The Moth glowered at him. ‘They were advancing, sweeping all before them. Then they stopped. They have been still some tendays now. They keep their scouts ready, and prevent any others
coming close, but they just wait.’
‘The cost of keeping an army in the field, at this distance from the nearest city, is enormous,’ Thalric pointed out. ‘Only orders from Capitas could allow it, unless
someone’s playing some very complex game with them.’ His eyes slid aside from the Moth until they met Che’s.
‘Capitas,’ she echoed: heart of Empire and domain of the Empress Seda. Seda, who had been touched by the same ritual that had stripped Che of her Aptitude, who shared that intangible
mark that Terastos and the Mantis-kinden perceived on Che. Seda, who had added a swiftly burgeoning magical skill to the vast breadth of her temporal might.
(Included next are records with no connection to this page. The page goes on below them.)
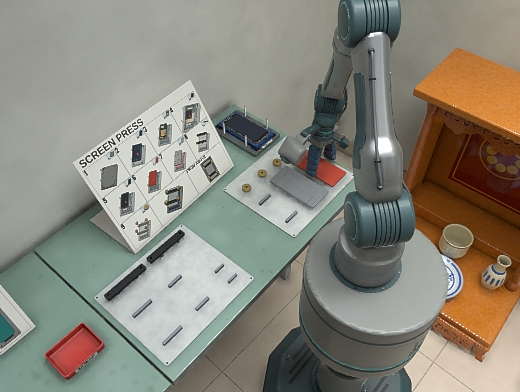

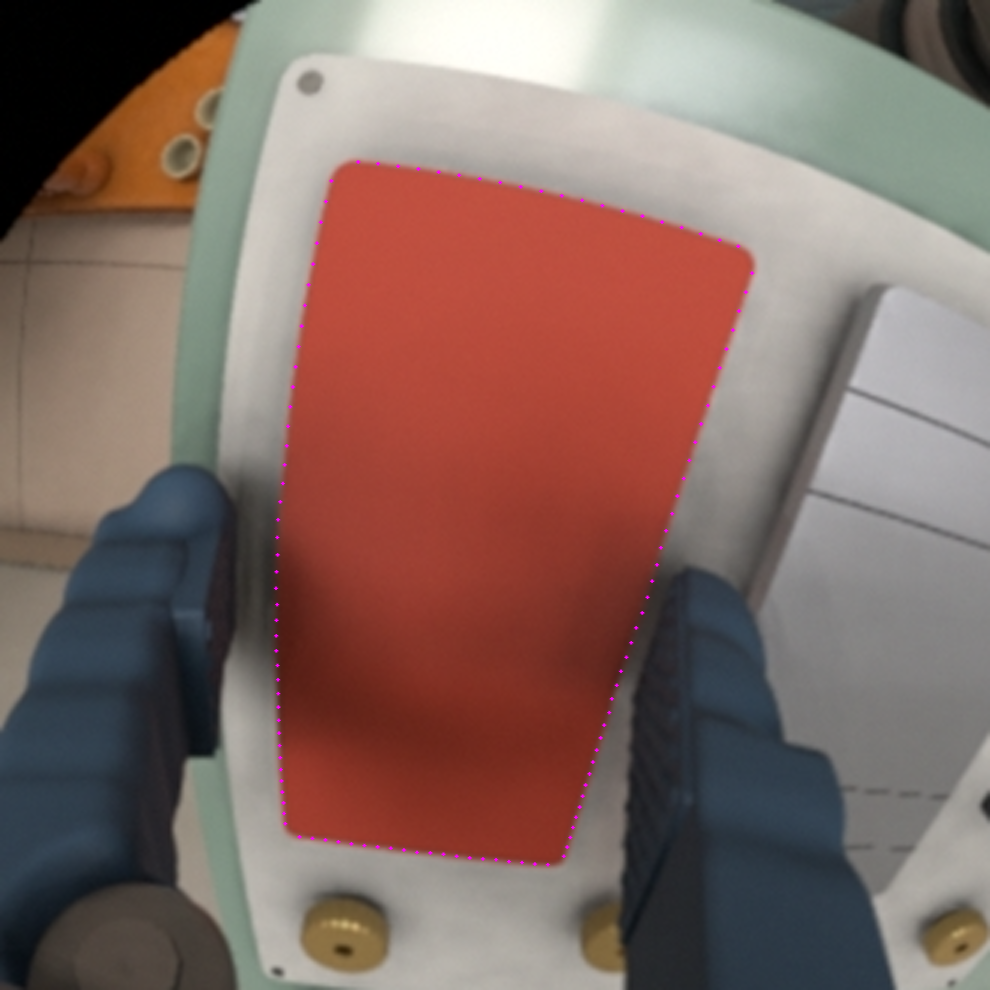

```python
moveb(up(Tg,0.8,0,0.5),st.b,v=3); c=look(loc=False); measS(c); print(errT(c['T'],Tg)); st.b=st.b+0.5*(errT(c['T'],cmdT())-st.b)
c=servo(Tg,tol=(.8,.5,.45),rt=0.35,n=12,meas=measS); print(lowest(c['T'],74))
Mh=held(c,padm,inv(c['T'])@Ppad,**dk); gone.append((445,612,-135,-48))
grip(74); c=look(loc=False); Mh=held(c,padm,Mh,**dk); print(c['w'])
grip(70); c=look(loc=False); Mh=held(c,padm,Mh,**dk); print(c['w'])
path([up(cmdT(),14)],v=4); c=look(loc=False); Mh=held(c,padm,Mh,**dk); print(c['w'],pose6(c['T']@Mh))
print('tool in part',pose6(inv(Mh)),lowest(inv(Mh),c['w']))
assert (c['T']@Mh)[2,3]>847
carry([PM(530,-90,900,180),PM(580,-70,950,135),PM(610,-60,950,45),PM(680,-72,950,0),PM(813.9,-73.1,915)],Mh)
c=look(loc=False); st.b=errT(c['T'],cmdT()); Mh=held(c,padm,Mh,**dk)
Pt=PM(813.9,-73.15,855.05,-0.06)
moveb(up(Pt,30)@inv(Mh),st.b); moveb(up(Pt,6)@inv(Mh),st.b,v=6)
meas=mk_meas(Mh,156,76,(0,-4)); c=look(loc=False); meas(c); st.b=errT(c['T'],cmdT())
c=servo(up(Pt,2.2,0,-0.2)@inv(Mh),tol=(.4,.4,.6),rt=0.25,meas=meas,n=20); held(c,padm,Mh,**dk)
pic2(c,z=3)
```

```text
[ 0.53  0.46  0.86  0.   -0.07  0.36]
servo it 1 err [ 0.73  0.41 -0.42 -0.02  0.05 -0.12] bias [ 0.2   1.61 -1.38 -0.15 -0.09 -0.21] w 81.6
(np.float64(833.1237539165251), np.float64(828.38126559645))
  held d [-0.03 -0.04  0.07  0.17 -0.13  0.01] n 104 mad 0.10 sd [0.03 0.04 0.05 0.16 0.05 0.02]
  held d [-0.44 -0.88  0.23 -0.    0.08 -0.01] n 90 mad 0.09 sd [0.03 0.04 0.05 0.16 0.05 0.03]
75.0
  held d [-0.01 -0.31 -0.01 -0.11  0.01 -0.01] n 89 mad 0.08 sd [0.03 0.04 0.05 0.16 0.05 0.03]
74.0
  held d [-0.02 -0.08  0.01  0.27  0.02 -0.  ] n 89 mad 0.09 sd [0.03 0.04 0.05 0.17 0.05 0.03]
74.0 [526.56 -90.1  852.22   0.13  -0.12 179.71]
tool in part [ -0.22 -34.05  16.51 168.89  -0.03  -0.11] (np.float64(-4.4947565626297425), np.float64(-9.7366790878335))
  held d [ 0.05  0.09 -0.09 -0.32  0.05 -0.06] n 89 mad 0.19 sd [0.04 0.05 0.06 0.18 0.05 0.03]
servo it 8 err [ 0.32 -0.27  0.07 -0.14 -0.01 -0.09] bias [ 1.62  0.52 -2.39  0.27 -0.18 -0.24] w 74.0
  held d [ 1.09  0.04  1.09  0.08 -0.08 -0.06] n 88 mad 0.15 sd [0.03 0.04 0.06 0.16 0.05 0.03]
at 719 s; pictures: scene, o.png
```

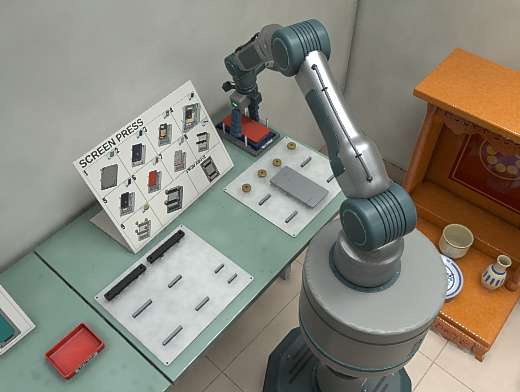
Che stood up abruptly, tentatively reaching out. Seda scared her, and all Che’s newfound power and knowledge did not help – it simply meant that she knew precisely why the woman was
to be feared. Last time they clashed, only Maure’s intervention had saved Che from being imprisoned forever within her own mind.
Another newcomer was approaching: a young Roach-kinden girl, slender and white-haired. She came hurrying up, stopping for a moment when she saw how many guests Balkus had.
‘Syale, where have you been?’ the Ant demanded, his companions forgotten. ‘You’re the ambassador, life’s sake. You can’t just up and vanish. I thought
something had happened to you. What would I have told old Sfayot?’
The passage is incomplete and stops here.